Guizot, on le voit, avait affaire à forte partie. Contre l’égoïsme inintelligent des bourgeois qui formaient en somme sa majorité, il fit appel à la politique de l’Église. Il installa le prêtre dans l’école. Cette loi satisfaisait d’ailleurs si complètement le parti clérical que Montalembert la vota sans une critique. Eusèbe Salverte avait proposé un amendement portant que des notions des droits et devoirs politiques seraient données aux enfants. Cet amendement fut repoussé par Guizot, qui railla cette prétention de parler de devoirs et de droits civiques à des bambins de six à dix ans. À ceux qui lui reprochaient d’avoir introduit dans l’école le prêtre, c’est-à-dire l’ennemi de l’enseignement, il répondait : Il vaut mieux avoir la lutte en dedans qu’en dehors.

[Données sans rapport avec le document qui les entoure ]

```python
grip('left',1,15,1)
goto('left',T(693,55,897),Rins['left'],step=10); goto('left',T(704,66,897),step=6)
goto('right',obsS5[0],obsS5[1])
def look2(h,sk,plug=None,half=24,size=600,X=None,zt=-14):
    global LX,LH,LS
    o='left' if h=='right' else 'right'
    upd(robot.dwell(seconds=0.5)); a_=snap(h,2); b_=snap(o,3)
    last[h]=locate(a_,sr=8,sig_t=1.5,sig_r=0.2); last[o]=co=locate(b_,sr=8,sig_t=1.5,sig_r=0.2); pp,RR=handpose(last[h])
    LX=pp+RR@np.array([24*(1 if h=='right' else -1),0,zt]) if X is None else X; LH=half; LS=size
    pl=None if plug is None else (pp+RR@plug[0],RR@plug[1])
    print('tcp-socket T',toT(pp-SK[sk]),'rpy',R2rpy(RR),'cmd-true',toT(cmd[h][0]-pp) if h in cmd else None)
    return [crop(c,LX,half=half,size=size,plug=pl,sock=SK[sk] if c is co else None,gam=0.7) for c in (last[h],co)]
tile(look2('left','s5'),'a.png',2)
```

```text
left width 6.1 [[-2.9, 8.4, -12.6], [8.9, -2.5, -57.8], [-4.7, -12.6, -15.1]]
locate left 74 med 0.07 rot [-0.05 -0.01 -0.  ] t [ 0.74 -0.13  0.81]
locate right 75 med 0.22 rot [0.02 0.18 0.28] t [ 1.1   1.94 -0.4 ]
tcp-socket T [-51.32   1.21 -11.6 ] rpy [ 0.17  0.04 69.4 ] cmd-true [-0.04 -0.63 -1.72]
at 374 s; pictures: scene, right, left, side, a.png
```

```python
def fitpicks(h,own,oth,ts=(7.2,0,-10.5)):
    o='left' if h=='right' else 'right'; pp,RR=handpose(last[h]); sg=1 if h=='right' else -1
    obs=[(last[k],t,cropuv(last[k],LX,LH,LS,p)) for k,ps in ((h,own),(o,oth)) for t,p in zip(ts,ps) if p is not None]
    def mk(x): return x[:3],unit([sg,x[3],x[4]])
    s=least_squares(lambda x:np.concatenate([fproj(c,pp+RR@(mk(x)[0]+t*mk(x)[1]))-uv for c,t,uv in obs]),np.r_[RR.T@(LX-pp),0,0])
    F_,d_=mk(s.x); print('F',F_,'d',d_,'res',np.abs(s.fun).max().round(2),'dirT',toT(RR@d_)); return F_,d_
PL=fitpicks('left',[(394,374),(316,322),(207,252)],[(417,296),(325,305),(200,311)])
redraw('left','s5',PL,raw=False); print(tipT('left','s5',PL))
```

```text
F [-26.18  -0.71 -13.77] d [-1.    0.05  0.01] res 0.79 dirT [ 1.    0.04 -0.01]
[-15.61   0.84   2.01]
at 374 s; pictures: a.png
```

Pour compléter les assurances données au clergé, le rapporteur de la loi, Renouard, indiquait que la place des curés était tout indiquée parmi les délégués inspecteurs des écoles. « Fréquemment, disait-il, les conseils municipaux auront le bonheur de pouvoir confier cette délégation à une classe d’hommes qui ont pour mission spéciale de consacrer leur vie à améliorer par la morale et les lumières le sort de l’humanité. Vous avez tous compris, messieurs, que je signale ici les curés et autres ministres des différents cultes. »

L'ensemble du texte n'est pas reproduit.